Where a tool takes over

The vanilla approximations above hit a wall in the same place: Kubernetes gives you the primitives (multiple ReplicaSets, label-based routing, readiness gating) but no automated, metric-driven progressive delivery. It cannot natively do "shift 5% of traffic, check the error rate over five minutes, if healthy shift to 25%, otherwise roll back automatically." That decision loop - analyze real metrics, advance or abort - is exactly what dedicated tools add.

  • Argo Rollouts replaces the Deployment with a Rollout resource that speaks canary and blue-green natively. You declare the steps (setWeight: 20, pause: {duration: 5m}, setWeight: 50, and so on), wire in AnalysisTemplates that query Prometheus, Datadog, or similar, and it automatically promotes or aborts each step based on whether the metrics stay within bounds. It also integrates with a service mesh or ingress for true percentage-based traffic splitting rather than pod-ratio approximation.
  • Flagger sits on top of your existing Deployments and a service mesh (Istio, Linkerd) or ingress (NGINX, Gateway API). It drives the canary by progressively shifting traffic weights at the mesh layer, running metric analysis and webhook checks between steps, and rolling back automatically on regression - all while you keep authoring a normal Deployment.

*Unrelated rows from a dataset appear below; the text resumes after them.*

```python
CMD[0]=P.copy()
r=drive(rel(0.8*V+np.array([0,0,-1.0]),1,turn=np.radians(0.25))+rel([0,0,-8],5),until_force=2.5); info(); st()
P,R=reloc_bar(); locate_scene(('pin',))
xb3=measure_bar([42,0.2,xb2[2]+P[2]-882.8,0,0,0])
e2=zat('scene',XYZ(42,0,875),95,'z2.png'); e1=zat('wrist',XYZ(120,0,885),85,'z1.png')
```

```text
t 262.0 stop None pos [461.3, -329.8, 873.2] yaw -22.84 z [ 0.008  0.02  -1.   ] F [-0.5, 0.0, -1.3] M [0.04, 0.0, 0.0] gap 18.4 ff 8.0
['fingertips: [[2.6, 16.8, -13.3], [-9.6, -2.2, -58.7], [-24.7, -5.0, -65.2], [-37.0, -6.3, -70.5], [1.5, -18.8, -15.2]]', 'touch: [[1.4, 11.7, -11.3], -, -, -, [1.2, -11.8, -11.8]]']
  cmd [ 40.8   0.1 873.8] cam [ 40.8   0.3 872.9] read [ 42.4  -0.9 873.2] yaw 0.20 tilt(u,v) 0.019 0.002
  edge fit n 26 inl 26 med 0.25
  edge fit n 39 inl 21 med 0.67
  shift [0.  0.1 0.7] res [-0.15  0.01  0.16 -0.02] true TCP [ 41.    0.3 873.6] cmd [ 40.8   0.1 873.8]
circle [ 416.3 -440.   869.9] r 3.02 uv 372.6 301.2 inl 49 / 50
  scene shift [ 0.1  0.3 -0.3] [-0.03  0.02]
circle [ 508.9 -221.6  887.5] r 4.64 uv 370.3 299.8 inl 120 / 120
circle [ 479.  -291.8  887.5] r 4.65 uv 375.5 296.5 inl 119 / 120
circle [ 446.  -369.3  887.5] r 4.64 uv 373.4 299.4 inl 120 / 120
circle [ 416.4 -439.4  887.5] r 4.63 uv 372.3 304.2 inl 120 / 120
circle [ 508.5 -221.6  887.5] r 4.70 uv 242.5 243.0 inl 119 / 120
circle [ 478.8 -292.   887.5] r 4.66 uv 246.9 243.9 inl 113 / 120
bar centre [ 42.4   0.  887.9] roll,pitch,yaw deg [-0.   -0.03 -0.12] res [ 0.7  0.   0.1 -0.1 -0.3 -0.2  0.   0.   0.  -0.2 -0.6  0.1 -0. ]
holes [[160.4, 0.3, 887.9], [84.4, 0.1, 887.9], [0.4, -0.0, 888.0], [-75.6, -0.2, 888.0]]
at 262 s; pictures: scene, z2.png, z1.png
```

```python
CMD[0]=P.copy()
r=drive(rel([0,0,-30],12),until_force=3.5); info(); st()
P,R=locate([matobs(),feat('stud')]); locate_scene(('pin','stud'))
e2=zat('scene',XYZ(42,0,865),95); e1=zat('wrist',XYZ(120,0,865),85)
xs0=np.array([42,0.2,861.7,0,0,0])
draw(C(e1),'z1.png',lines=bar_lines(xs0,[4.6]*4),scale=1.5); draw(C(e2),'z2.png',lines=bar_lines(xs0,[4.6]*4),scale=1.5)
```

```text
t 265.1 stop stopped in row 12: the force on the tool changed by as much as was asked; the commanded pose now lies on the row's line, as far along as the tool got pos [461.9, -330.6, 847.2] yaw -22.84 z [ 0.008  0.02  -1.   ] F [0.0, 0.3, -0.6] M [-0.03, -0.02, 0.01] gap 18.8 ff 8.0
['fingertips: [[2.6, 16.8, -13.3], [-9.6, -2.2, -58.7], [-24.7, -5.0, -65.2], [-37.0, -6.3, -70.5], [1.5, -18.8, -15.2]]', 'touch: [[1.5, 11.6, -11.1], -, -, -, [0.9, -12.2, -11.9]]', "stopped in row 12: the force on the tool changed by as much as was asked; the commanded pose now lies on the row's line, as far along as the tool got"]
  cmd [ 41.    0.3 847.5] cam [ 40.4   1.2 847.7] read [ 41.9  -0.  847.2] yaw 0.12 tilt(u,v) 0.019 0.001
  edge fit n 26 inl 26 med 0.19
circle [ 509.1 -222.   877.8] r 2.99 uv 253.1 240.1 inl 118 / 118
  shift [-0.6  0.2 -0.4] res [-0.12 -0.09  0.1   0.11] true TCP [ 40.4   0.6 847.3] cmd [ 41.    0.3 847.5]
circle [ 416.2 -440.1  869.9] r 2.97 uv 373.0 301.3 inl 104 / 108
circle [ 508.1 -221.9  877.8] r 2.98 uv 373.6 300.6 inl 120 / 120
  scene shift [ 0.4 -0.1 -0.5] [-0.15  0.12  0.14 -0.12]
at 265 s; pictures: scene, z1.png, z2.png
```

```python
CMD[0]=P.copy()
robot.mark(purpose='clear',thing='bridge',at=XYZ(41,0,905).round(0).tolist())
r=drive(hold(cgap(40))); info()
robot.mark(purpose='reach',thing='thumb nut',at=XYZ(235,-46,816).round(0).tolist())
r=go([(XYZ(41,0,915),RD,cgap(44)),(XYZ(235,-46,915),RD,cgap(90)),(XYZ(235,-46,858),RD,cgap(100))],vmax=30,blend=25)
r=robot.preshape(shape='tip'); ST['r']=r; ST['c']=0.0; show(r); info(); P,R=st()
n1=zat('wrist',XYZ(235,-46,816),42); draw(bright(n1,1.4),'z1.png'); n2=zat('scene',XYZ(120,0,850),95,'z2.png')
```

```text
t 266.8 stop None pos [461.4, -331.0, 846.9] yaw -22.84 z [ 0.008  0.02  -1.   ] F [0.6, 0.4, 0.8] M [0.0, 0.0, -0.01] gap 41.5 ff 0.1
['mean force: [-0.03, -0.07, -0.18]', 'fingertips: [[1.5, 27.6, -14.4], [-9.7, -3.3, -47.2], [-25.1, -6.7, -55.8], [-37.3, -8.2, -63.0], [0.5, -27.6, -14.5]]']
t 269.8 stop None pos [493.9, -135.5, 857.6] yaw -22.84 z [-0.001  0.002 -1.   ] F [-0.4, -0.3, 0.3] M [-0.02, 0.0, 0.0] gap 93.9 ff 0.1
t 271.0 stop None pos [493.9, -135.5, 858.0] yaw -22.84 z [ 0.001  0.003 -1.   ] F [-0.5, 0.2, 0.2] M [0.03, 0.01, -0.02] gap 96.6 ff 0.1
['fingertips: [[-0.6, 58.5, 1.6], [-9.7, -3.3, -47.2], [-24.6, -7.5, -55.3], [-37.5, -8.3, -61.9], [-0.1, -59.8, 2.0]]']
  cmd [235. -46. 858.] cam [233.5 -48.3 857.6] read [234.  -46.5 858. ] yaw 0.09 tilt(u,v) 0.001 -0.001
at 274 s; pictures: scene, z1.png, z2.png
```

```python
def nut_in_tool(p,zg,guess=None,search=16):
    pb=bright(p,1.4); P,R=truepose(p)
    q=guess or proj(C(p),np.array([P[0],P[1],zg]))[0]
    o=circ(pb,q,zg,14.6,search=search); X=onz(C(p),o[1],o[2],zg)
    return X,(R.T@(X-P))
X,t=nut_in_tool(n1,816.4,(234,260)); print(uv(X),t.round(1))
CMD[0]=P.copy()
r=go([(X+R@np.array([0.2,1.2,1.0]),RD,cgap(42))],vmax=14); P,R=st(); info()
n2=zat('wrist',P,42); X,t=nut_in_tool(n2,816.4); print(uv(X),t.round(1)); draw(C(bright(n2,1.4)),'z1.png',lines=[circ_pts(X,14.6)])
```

The line is clear. Native Kubernetes RollingUpdate, plus readiness probes and the timing fields, is enough for the everyday case and is what you should master first - it is genuinely safe and covers most services. Manual blue-green and canary with selectors and replica math are fine for occasional, supervised releases. But once you want repeatable, automated, metric-gated progressive delivery with automatic rollback, stop hand-rolling it and adopt Argo Rollouts or Flagger. Reimplementing their analysis loop with cron jobs and kubectl scale is a well-known way to build a fragile, half-working version of a solved problem.

The shape of it

A Deployment's real value is not "run N pods" - the ReplicaSet does that - it is managing change safely, and change is orchestrated by scaling a new ReplicaSet up while scaling the old one down. RollingUpdate governs that dance with maxSurge (extra pods for headroom and speed) and maxUnavailable (how much capacity you will give up), and the two trade capacity against speed against cluster room. Recreate is the deliberate all-at-once swap for versions that cannot coexist, at the price of downtime. The kubectl rollout commands - status to gate CI, history and undo for instant rollback off retained ReplicaSets, pause/resume to batch or hand-canary - are how you drive and recover a live deploy. Readiness probes are the load-bearing piece: they turn a blind swap into a gated, self-stalling rollout, and minReadySeconds plus progressDeadlineSeconds give it the right patience. Blue-green and canary are higher-level shapes you can approximate with selectors and replica math, but when you need automated, metric-driven rollouts with auto-rollback, that is where Argo Rollouts or Flagger earn their keep. When a rollout misbehaves, the debugging read is the same STATUS -> describe -> logs loop from the debugging guide, aimed at the new ReplicaSet's pods.